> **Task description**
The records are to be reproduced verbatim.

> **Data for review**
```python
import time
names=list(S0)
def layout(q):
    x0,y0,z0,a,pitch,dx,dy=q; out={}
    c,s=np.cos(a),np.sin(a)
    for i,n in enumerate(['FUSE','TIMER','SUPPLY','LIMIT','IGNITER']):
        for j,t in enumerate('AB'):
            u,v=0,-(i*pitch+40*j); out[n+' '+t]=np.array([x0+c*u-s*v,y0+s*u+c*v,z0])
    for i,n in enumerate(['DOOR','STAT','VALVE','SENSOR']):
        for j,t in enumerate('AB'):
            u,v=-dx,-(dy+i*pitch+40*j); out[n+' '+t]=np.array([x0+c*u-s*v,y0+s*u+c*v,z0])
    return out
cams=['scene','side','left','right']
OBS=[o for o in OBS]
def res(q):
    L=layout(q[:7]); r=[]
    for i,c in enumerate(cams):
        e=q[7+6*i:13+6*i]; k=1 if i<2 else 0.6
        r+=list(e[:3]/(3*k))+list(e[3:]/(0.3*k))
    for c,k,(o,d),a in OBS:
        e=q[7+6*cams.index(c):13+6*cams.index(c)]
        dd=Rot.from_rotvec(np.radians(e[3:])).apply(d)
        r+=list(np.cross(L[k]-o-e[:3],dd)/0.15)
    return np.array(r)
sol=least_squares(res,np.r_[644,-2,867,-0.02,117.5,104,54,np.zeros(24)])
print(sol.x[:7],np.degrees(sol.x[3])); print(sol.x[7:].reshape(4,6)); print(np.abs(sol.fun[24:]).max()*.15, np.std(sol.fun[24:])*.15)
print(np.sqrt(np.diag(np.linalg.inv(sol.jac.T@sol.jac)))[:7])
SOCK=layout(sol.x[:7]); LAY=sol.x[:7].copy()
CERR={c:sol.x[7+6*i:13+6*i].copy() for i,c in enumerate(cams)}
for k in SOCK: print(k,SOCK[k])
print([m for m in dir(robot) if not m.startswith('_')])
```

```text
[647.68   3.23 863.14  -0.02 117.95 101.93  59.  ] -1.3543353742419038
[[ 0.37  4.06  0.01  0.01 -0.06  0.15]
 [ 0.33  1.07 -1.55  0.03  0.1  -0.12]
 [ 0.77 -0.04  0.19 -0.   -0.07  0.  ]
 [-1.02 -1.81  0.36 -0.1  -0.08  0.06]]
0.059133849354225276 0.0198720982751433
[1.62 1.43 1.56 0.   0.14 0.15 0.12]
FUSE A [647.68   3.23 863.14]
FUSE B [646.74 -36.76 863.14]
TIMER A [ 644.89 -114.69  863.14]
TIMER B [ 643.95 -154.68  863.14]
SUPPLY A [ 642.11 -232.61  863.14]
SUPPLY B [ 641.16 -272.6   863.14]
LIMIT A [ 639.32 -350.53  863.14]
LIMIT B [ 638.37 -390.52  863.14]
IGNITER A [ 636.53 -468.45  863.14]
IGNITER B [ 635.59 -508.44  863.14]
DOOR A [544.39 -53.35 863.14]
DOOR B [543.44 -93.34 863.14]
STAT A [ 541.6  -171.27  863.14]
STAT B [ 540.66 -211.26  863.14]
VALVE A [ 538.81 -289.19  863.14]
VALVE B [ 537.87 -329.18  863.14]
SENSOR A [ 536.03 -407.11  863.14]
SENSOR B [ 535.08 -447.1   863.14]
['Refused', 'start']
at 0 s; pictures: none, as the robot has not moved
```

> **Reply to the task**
```python
import time
names=list(S0)
def layout(q):
    x0,y0,z0,a,pitch,dx,dy=q; out={}
    c,s=np.cos(a),np.sin(a)
    for i,n in enumerate(['FUSE','TIMER','SUPPLY','LIMIT','IGNITER']):
        for j,t in enumerate('AB'):
            u,v=0,-(i*pitch+40*j); out[n+' '+t]=np.array([x0+c*u-s*v,y0+s*u+c*v,z0])
    for i,n in enumerate(['DOOR','STAT','VALVE','SENSOR']):
        for j,t in enumerate('AB'):
            u,v=-dx,-(dy+i*pitch+40*j); out[n+' '+t]=np.array([x0+c*u-s*v,y0+s*u+c*v,z0])
    return out
cams=['scene','side','left','right']
OBS=[o for o in OBS]
def res(q):
    L=layout(q[:7]); r=[]
    for i,c in enumerate(cams):
        e=q[7+6*i:13+6*i]; k=1 if i<2 else 0.6
        r+=list(e[:3]/(3*k))+list(e[3:]/(0.3*k))
    for c,k,(o,d),a in OBS:
        e=q[7+6*cams.index(c):13+6*cams.index(c)]
        dd=Rot.from_rotvec(np.radians(e[3:])).apply(d)
        r+=list(np.cross(L[k]-o-e[:3],dd)/0.15)
    return np.array(r)
sol=least_squares(res,np.r_[644,-2,867,-0.02,117.5,104,54,np.zeros(24)])
print(sol.x[:7],np.degrees(sol.x[3])); print(sol.x[7:].reshape(4,6)); print(np.abs(sol.fun[24:]).max()*.15, np.std(sol.fun[24:])*.15)
print(np.sqrt(np.diag(np.linalg.inv(sol.jac.T@sol.jac)))[:7])
SOCK=layout(sol.x[:7]); LAY=sol.x[:7].copy()
CERR={c:sol.x[7+6*i:13+6*i].copy() for i,c in enumerate(cams)}
for k in SOCK: print(k,SOCK[k])
print([m for m in dir(robot) if not m.startswith('_')])
```

```text
[647.68   3.23 863.14  -0.02 117.95 101.93  59.  ] -1.3543353742419038
[[ 0.37  4.06  0.01  0.01 -0.06  0.15]
 [ 0.33  1.07 -1.55  0.03  0.1  -0.12]
 [ 0.77 -0.04  0.19 -0.   -0.07  0.  ]
 [-1.02 -1.81  0.36 -0.1  -0.08  0.06]]
0.059133849354225276 0.0198720982751433
[1.62 1.43 1.56 0.   0.14 0.15 0.12]
FUSE A [647.68   3.23 863.14]
FUSE B [646.74 -36.76 863.14]
TIMER A [ 644.89 -114.69  863.14]
TIMER B [ 643.95 -154.68  863.14]
SUPPLY A [ 642.11 -232.61  863.14]
SUPPLY B [ 641.16 -272.6   863.14]
LIMIT A [ 639.32 -350.53  863.14]
LIMIT B [ 638.37 -390.52  863.14]
IGNITER A [ 636.53 -468.45  863.14]
IGNITER B [ 635.59 -508.44  863.14]
DOOR A [544.39 -53.35 863.14]
DOOR B [543.44 -93.34 863.14]
STAT A [ 541.6  -171.27  863.14]
STAT B [ 540.66 -211.26  863.14]
VALVE A [ 538.81 -289.19  863.14]
VALVE B [ 537.87 -329.18  863.14]
SENSOR A [ 536.03 -407.11  863.14]
SENSOR B [ 535.08 -447.1   863.14]
['Refused', 'start']
at 0 s; pictures: none, as the robot has not moved
```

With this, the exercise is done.